Чулымские повести | страница 77



Поставила Варя, что нашлось, на стол, присела на лавку у окна — улица дымилась сумерками, дальние увалы потемнели и отодвинулись.

Пока Ганюшка вытаскивал тряпичную затычку из горлышка бутылки, пока осторожно разливал самогон, Синягин косо поглядывал на свою дочь, уже расслабленный ожидаемой выпивкой, в родительском раскаянии пожалел ее. Надо бы поругать — запрет же нарушила, на Горушку бегала. Председатель колхоза даве пальцем в окно сельсовета тыкал, по плечу похлопывал, посмеивался: «Вань, глянь чьяй-то девка одна-одинешенька на Горушке нонче мается». Да, дать бы дочери накачку — ладно и сам вот слабину оказал, Ганюшку опять с самогонкой кликнул.

— Ты бы, Варь, к Тоньке Савельевой сбегала, а может других наших девок на улке встрела. Беседу бы провела, поагитировала — тебя девки слушают.

— Откачнулись они от меня, — коротко вздохнула Варя.

— Что так?

— Праздника вы нас лишили. Тебя те же девки костерят, а и мне сбоку заодно достается.

— Скажи, кто это там рот разеват — быстро захлопнем зевало!

— Ну, вот… Все-то на окрике, на запрете — застращали всех!

Синягин нахмурился, махнул рукой.

— Ступай, Варвара. Классовой позиции у тебя нет!

Варя ушла в сени. Там, на нарах в летнее время ее постель под пологом из реденького ситчика. По зимам-то она спит с младшим братиком на полатях — тепло там, вольготно.

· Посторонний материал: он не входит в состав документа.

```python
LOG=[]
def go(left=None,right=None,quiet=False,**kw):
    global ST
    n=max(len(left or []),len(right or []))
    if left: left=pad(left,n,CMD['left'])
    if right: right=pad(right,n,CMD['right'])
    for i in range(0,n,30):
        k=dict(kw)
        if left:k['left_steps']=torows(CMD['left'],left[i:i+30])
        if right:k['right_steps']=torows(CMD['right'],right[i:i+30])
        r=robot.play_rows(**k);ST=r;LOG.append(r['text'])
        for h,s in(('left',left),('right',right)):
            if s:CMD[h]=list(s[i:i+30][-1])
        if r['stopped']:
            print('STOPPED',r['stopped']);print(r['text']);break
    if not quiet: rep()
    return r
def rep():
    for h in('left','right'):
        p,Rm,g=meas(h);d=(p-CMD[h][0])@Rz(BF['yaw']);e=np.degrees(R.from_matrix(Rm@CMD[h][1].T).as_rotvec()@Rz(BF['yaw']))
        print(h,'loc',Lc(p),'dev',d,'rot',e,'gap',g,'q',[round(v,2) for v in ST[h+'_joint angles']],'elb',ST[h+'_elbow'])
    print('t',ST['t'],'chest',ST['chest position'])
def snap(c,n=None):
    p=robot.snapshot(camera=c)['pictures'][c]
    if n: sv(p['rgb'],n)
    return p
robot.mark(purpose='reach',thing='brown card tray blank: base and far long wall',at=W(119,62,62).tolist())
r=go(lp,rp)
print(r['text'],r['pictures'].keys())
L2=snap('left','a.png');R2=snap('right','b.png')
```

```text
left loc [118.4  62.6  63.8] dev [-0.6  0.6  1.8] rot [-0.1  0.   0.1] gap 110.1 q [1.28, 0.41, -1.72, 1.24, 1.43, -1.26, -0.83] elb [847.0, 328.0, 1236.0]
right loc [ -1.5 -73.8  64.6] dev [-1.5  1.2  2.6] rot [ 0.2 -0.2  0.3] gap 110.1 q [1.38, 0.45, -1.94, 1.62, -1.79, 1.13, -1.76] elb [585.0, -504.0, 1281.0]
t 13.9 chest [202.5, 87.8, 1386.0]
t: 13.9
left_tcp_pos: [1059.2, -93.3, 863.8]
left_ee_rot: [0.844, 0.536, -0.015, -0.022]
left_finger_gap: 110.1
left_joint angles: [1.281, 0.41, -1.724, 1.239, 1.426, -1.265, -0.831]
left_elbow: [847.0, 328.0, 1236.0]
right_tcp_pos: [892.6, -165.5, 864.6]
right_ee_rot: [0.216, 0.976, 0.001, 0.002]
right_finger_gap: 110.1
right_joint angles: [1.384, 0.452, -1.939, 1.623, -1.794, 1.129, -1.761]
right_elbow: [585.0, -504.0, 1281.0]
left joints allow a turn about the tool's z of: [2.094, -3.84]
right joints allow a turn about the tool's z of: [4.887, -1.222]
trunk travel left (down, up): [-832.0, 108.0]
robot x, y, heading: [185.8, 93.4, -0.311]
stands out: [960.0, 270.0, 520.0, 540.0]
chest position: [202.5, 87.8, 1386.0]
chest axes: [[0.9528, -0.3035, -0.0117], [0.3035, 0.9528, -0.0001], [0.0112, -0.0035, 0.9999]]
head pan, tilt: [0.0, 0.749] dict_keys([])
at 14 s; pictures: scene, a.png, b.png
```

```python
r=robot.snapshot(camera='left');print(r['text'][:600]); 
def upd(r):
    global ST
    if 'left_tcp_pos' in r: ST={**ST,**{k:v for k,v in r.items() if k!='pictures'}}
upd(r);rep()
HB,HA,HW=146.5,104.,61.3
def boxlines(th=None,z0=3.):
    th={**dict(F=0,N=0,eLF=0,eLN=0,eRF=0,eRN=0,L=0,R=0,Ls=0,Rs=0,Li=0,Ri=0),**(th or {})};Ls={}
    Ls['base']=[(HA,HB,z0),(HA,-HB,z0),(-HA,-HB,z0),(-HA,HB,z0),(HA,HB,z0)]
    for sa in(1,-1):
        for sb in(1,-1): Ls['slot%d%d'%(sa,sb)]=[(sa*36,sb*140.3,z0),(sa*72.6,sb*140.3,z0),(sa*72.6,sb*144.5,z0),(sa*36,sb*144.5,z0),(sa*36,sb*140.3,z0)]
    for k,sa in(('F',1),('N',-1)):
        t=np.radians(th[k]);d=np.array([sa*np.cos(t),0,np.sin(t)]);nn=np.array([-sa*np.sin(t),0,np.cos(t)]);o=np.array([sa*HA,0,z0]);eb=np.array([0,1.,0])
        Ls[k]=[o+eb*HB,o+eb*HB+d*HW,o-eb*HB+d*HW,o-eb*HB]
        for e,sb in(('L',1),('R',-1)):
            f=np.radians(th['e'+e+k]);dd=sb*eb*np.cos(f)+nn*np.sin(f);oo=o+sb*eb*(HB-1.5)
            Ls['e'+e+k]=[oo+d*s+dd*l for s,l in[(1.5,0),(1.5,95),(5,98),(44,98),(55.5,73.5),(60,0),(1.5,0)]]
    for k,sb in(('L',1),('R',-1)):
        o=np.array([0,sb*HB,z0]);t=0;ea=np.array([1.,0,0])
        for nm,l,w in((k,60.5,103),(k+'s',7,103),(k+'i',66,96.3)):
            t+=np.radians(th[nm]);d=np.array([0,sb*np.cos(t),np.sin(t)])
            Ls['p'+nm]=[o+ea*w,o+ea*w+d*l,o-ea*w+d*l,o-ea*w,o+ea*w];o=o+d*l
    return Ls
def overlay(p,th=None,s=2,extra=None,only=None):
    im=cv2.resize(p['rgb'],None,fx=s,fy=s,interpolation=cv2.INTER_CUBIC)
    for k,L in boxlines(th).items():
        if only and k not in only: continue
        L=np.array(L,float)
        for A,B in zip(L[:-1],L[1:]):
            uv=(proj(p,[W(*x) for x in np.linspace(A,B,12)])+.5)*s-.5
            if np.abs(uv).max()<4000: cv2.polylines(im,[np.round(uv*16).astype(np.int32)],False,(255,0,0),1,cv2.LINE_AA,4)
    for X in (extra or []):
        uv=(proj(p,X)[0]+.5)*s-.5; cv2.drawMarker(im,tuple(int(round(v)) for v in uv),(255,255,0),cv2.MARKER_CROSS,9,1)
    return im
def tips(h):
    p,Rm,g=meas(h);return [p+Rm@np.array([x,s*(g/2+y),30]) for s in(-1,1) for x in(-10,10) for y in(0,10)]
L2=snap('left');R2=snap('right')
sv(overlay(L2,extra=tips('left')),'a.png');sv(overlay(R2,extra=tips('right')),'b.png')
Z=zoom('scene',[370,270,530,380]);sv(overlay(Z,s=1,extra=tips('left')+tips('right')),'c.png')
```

Не спалось. Слышала, как отец задергивал шторки на окнах, мало ли кто может подсмотреть, как председатель сельсовета праздничат, а какой нынче день… Отец дошел до двери, раскрыл ее — мать совсем не терпит в последнее время табаку. Едкий махорочный дым набивается даже в горницу — трое сейчас засмолят.

Не расслабляла себя для сна, ждала дедовых слов. Как выпьет он, так особо рьяно и принимается шпынять сына, выговаривает ему то самое, что носит в душе и Варя. А ему только вот в такие застолья и выложить напрямки наболевшее, в другие-то разы председателю сельсовета некогда с отцом калякать.

Мужики наконец выпили, похрустели, кто луковицей, кто ядреным огурцом, дружно похлебали щей и снова выпили. После лениво заскребли ложками чугунное дно сковородки.

Не ждала Варя что-либо интересного от Ганюшки — чаще смиренно поддакивал начальству, а тут такое выложил, что она разом навострила уши.

— Елена моя сказывала ноне, а узнала от ково-то из баб… Сандаловых сын, Васька, сбежал из ссылки и ночевал тут, у своей тетки. Вроде подался он теперь на золотые прииски, на Саралу.

Варя насторожилась: это ей в интерес, может, что скажет Ганюшка и о Париловых. Ждала, что отец первым отзовется, но тот, слышно, обгладывал кость.